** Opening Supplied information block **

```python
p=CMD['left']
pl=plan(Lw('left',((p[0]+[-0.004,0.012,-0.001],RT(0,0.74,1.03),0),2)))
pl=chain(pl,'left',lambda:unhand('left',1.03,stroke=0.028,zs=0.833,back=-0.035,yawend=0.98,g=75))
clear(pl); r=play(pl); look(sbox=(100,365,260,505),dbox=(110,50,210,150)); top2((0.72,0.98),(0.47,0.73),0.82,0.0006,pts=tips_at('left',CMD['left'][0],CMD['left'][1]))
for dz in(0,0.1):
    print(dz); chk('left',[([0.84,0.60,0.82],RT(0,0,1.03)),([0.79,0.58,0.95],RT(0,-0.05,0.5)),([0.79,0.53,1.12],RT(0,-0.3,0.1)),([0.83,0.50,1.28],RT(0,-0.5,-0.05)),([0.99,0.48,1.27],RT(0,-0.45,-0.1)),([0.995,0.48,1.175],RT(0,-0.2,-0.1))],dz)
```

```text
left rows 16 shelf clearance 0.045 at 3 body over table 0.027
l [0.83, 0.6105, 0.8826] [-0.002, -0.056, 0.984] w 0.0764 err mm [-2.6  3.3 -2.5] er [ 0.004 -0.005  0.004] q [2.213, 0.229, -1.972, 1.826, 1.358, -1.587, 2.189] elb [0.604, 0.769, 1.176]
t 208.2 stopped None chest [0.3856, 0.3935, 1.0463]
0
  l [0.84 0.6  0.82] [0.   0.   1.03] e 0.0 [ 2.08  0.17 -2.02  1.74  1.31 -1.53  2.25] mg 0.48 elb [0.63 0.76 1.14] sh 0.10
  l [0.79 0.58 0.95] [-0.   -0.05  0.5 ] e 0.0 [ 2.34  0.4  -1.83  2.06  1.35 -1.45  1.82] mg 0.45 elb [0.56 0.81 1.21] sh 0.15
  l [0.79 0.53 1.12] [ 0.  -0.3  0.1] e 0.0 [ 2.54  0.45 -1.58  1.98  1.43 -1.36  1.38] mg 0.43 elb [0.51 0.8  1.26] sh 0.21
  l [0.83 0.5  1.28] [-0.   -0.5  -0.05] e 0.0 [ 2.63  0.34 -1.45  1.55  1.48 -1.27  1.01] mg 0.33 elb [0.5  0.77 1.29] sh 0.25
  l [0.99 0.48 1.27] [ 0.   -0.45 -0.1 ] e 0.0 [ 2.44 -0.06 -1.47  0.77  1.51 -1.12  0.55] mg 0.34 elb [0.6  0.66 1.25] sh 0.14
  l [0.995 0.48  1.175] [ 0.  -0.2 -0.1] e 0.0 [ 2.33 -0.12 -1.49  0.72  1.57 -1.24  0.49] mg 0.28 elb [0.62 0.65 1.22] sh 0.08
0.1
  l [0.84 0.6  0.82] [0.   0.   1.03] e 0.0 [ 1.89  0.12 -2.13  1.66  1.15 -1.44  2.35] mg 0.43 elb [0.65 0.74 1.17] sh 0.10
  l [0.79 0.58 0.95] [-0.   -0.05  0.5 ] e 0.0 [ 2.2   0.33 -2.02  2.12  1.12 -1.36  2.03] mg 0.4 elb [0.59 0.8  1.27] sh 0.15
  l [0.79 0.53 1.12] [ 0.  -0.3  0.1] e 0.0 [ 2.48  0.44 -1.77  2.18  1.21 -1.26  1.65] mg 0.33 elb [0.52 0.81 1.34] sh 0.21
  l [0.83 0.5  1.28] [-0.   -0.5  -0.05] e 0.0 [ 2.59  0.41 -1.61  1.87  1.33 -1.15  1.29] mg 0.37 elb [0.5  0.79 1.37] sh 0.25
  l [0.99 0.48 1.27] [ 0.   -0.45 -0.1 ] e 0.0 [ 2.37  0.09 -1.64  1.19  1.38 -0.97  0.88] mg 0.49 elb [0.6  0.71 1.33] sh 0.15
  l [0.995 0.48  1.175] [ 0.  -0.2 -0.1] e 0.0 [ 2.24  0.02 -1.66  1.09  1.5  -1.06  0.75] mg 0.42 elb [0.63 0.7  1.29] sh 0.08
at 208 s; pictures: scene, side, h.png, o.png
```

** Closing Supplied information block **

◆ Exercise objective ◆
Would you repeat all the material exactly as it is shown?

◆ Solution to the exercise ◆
```python
p=CMD['left']
pl=plan(Lw('left',((p[0]+[-0.004,0.012,-0.001],RT(0,0.74,1.03),0),2)))
pl=chain(pl,'left',lambda:unhand('left',1.03,stroke=0.028,zs=0.833,back=-0.035,yawend=0.98,g=75))
clear(pl); r=play(pl); look(sbox=(100,365,260,505),dbox=(110,50,210,150)); top2((0.72,0.98),(0.47,0.73),0.82,0.0006,pts=tips_at('left',CMD['left'][0],CMD['left'][1]))
for dz in(0,0.1):
    print(dz); chk('left',[([0.84,0.60,0.82],RT(0,0,1.03)),([0.79,0.58,0.95],RT(0,-0.05,0.5)),([0.79,0.53,1.12],RT(0,-0.3,0.1)),([0.83,0.50,1.28],RT(0,-0.5,-0.05)),([0.99,0.48,1.27],RT(0,-0.45,-0.1)),([0.995,0.48,1.175],RT(0,-0.2,-0.1))],dz)
```

```text
left rows 16 shelf clearance 0.045 at 3 body over table 0.027
l [0.83, 0.6105, 0.8826] [-0.002, -0.056, 0.984] w 0.0764 err mm [-2.6  3.3 -2.5] er [ 0.004 -0.005  0.004] q [2.213, 0.229, -1.972, 1.826, 1.358, -1.587, 2.189] elb [0.604, 0.769, 1.176]
t 208.2 stopped None chest [0.3856, 0.3935, 1.0463]
0
  l [0.84 0.6  0.82] [0.   0.   1.03] e 0.0 [ 2.08  0.17 -2.02  1.74  1.31 -1.53  2.25] mg 0.48 elb [0.63 0.76 1.14] sh 0.10
  l [0.79 0.58 0.95] [-0.   -0.05  0.5 ] e 0.0 [ 2.34  0.4  -1.83  2.06  1.35 -1.45  1.82] mg 0.45 elb [0.56 0.81 1.21] sh 0.15
  l [0.79 0.53 1.12] [ 0.  -0.3  0.1] e 0.0 [ 2.54  0.45 -1.58  1.98  1.43 -1.36  1.38] mg 0.43 elb [0.51 0.8  1.26] sh 0.21
  l [0.83 0.5  1.28] [-0.   -0.5  -0.05] e 0.0 [ 2.63  0.34 -1.45  1.55  1.48 -1.27  1.01] mg 0.33 elb [0.5  0.77 1.29] sh 0.25
  l [0.99 0.48 1.27] [ 0.   -0.45 -0.1 ] e 0.0 [ 2.44 -0.06 -1.47  0.77  1.51 -1.12  0.55] mg 0.34 elb [0.6  0.66 1.25] sh 0.14
  l [0.995 0.48  1.175] [ 0.  -0.2 -0.1] e 0.0 [ 2.33 -0.12 -1.49  0.72  1.57 -1.24  0.49] mg 0.28 elb [0.62 0.65 1.22] sh 0.08
0.1
  l [0.84 0.6  0.82] [0.   0.   1.03] e 0.0 [ 1.89  0.12 -2.13  1.66  1.15 -1.44  2.35] mg 0.43 elb [0.65 0.74 1.17] sh 0.10
  l [0.79 0.58 0.95] [-0.   -0.05  0.5 ] e 0.0 [ 2.2   0.33 -2.02  2.12  1.12 -1.36  2.03] mg 0.4 elb [0.59 0.8  1.27] sh 0.15
  l [0.79 0.53 1.12] [ 0.  -0.3  0.1] e 0.0 [ 2.48  0.44 -1.77  2.18  1.21 -1.26  1.65] mg 0.33 elb [0.52 0.81 1.34] sh 0.21
  l [0.83 0.5  1.28] [-0.   -0.5  -0.05] e 0.0 [ 2.59  0.41 -1.61  1.87  1.33 -1.15  1.29] mg 0.37 elb [0.5  0.79 1.37] sh 0.25
  l [0.99 0.48 1.27] [ 0.   -0.45 -0.1 ] e 0.0 [ 2.37  0.09 -1.64  1.19  1.38 -0.97  0.88] mg 0.49 elb [0.6  0.71 1.33] sh 0.15
  l [0.995 0.48  1.175] [ 0.  -0.2 -0.1] e 0.0 [ 2.24  0.02 -1.66  1.09  1.5  -1.06  0.75] mg 0.42 elb [0.63 0.7  1.29] sh 0.08
at 208 s; pictures: scene, side, h.png, o.png
```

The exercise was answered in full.